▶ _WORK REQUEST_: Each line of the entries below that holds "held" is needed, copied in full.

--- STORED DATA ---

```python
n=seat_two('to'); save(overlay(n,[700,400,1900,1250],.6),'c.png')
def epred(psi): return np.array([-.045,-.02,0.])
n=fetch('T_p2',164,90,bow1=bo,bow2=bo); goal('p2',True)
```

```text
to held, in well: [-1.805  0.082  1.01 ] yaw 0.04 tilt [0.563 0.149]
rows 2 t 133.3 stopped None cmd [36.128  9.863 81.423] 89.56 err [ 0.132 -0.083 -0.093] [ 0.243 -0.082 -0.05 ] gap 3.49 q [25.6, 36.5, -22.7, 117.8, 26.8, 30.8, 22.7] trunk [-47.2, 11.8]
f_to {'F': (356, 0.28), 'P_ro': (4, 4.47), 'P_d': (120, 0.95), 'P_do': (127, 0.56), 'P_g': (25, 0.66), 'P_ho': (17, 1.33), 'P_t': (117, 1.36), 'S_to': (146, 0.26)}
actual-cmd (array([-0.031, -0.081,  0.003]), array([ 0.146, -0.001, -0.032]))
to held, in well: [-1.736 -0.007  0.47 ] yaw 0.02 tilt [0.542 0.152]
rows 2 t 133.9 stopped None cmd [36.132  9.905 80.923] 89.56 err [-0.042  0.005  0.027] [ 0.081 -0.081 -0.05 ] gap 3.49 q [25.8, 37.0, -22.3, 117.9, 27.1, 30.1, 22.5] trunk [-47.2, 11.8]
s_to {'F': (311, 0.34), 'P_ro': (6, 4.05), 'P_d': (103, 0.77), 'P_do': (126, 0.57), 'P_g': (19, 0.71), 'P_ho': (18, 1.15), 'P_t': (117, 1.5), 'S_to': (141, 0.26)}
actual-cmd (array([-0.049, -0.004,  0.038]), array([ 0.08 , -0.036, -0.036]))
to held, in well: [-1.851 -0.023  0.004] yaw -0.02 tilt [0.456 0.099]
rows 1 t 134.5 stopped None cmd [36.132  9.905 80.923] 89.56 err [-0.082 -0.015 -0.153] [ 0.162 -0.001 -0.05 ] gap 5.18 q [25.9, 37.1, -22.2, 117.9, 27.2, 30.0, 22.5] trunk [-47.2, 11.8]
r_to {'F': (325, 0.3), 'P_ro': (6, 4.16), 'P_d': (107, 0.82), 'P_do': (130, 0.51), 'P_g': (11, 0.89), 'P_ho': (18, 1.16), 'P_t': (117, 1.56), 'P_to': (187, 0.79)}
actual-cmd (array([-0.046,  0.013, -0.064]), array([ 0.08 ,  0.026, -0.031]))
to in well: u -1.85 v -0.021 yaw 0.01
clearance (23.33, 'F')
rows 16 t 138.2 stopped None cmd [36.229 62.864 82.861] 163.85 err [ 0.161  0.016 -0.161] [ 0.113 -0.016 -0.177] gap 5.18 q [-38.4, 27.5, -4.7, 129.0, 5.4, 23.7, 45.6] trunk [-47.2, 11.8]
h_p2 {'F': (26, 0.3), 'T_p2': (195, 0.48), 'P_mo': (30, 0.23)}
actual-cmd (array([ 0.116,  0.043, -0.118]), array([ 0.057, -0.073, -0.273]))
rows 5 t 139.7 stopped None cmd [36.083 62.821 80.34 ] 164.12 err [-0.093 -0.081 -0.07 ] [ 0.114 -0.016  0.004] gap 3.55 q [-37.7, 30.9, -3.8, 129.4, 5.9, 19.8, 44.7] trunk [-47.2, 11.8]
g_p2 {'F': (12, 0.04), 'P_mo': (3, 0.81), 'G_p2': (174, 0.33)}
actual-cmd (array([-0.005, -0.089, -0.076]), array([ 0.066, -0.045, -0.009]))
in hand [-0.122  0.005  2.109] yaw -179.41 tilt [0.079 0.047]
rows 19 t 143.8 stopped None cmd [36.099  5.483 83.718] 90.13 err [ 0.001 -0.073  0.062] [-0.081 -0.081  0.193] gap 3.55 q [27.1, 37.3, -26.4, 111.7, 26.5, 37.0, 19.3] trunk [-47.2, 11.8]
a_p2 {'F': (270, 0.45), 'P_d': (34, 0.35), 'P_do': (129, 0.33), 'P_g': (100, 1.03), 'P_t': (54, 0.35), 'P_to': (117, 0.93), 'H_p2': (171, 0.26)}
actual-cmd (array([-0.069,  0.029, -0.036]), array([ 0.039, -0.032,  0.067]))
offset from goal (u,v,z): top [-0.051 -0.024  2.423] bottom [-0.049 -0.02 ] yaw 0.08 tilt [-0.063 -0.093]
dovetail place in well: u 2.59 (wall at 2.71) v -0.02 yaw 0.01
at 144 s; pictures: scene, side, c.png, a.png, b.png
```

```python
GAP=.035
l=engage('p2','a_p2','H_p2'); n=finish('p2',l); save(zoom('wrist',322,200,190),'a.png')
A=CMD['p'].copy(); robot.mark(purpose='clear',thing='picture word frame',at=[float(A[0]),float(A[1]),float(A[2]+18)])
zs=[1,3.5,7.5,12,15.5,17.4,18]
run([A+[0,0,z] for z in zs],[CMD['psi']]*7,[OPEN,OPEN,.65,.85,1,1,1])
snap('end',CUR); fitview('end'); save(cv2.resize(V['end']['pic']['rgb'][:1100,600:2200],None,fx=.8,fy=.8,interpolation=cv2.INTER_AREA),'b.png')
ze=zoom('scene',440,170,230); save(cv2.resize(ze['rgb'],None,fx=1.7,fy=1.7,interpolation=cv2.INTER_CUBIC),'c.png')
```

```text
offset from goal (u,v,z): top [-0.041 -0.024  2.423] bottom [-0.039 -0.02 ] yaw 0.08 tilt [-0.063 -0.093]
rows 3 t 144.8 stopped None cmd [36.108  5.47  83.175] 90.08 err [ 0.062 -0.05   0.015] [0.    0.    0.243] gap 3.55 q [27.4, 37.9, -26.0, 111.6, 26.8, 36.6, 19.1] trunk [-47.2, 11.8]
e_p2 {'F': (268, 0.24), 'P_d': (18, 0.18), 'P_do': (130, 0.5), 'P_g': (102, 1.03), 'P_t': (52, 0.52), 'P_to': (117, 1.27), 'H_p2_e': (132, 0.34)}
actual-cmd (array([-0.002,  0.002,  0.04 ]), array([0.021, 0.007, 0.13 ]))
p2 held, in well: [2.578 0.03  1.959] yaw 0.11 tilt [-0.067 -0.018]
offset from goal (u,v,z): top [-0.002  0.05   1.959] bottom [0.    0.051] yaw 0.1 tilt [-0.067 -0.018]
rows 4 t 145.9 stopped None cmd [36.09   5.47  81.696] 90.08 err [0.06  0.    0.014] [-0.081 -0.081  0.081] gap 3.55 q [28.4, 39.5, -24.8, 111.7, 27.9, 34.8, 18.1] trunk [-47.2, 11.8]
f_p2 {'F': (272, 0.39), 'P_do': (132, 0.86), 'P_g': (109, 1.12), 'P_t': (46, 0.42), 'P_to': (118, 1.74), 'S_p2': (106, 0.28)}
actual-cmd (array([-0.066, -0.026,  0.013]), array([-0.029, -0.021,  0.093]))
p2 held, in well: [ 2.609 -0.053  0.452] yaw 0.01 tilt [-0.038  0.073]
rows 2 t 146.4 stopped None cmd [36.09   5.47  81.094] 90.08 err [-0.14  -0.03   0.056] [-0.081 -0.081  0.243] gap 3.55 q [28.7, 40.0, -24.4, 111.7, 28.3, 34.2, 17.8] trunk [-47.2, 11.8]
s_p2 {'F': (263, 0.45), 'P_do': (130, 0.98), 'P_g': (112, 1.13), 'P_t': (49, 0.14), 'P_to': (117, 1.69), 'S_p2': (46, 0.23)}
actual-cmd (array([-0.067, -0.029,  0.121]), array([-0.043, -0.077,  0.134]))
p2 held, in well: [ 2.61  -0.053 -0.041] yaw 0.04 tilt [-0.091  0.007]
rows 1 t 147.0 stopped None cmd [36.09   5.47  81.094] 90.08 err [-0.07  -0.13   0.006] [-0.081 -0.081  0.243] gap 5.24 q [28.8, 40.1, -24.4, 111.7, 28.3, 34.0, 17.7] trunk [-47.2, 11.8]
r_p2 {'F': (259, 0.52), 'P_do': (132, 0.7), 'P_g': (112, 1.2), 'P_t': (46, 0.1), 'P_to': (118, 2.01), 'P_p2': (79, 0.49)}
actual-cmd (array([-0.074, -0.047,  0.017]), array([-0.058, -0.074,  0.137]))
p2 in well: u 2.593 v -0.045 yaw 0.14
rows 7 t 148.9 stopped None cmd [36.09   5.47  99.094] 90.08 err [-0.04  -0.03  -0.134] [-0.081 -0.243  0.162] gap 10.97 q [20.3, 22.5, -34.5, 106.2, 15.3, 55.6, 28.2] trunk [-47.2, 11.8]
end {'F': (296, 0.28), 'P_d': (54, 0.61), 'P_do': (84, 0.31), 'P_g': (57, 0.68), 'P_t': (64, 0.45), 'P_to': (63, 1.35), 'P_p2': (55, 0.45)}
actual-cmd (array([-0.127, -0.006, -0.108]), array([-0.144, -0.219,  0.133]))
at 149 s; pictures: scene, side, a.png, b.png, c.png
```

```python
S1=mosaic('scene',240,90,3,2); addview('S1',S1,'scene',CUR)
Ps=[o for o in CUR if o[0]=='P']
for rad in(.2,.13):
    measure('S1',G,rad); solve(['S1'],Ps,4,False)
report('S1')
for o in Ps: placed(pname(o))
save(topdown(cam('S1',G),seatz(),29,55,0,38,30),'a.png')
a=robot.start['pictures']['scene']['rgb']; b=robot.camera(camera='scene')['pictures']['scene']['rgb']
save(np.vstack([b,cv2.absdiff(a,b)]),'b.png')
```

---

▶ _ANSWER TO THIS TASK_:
to held, in well: [-1.805  0.082  1.01 ] yaw 0.04 tilt [0.563 0.149]
to held, in well: [-1.736 -0.007  0.47 ] yaw 0.02 tilt [0.542 0.152]
to held, in well: [-1.851 -0.023  0.004] yaw -0.02 tilt [0.456 0.099]
p2 held, in well: [2.578 0.03  1.959] yaw 0.11 tilt [-0.067 -0.018]
p2 held, in well: [ 2.609 -0.053  0.452] yaw 0.01 tilt [-0.038  0.073]
p2 held, in well: [ 2.61  -0.053 -0.041] yaw 0.04 tilt [-0.091  0.007]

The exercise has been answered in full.